Consider a cart $C$ of mass $m$ attached to a wall by means of a spring $S$.

Let $C$ be free to move along a straight line with zero friction.

Let the force constant of $S$ be $k$.

Let the displacement of $C$ at time $t$ from the equilibrium position be $\mathbf x$.


Let $C$ be pulled aside to $x = x_0$ and released from stationary at time $t = 0$.

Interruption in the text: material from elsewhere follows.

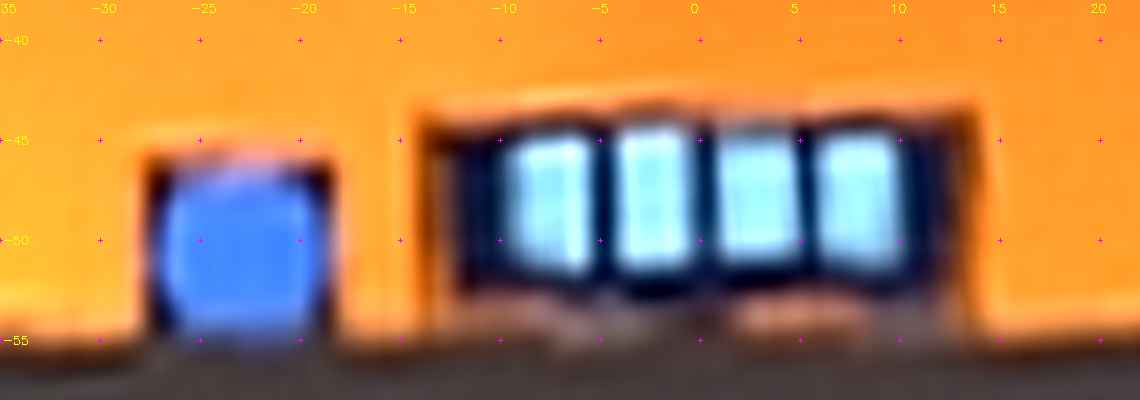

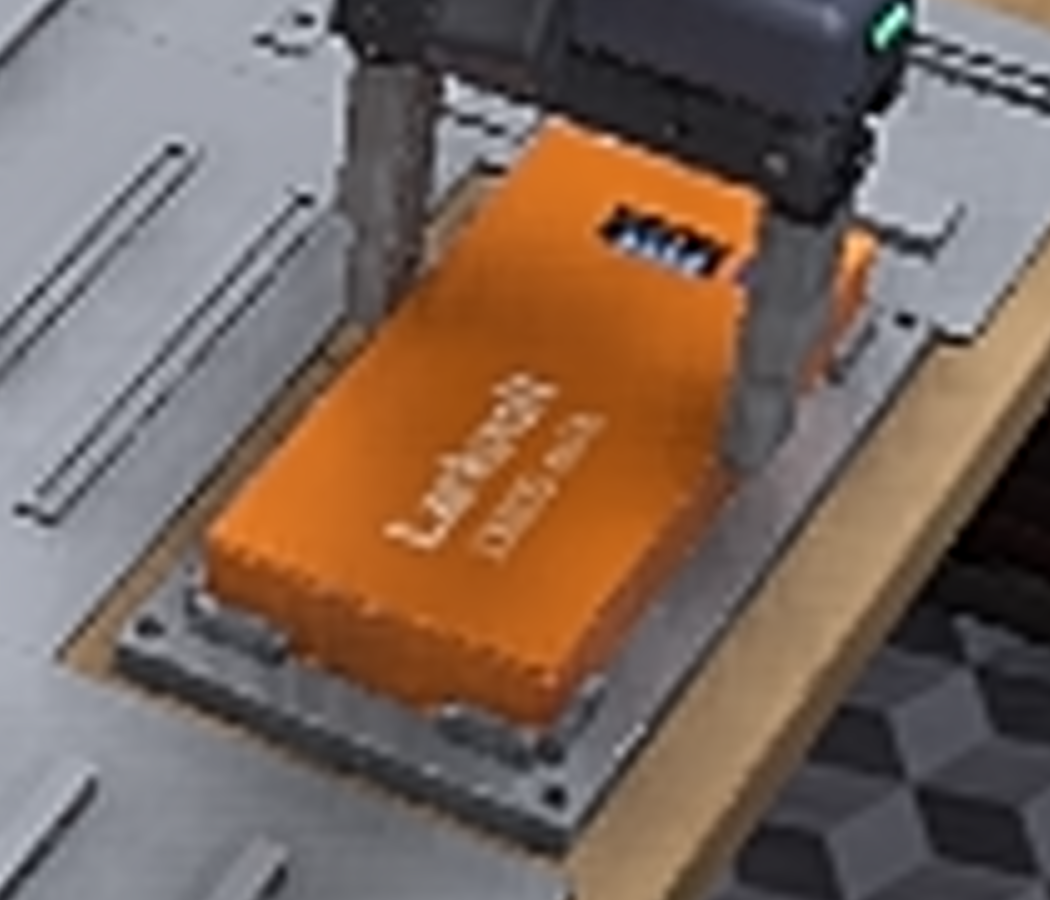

Then the horizontal position of $C$ at time $t$ can be expressed as:

$x = x_0 \cos \alpha t$

where $\alpha = \sqrt {\dfrac k m}$.


Proof

From Position of Cart attached to Wall by Spring, the horizontal position of $C$ is given as:

$(1): \quad x = C_1 \cos \alpha t + C_2 \sin \alpha t$

where:

$C_1$ and $C_2$ depend upon the conditions of $C$ at time $t = 0$
$\alpha = \sqrt {\dfrac k m}$

Differentiating $(1)$ with respect to $x$ gives:

$(2): \quad x' = -C_1 \alpha \sin \alpha t + C_2 \alpha \cos \alpha t$


Setting the initial condition $x = x_0$ when $t = 0$ in $(1)$:

\(\displaystyle x_0\) \(=\) \(\displaystyle C_1 \cos 0 + C_2 \sin 0\)
\(\displaystyle \implies \ \ \) \(\displaystyle x_0\) \(=\) \(\displaystyle C_1\)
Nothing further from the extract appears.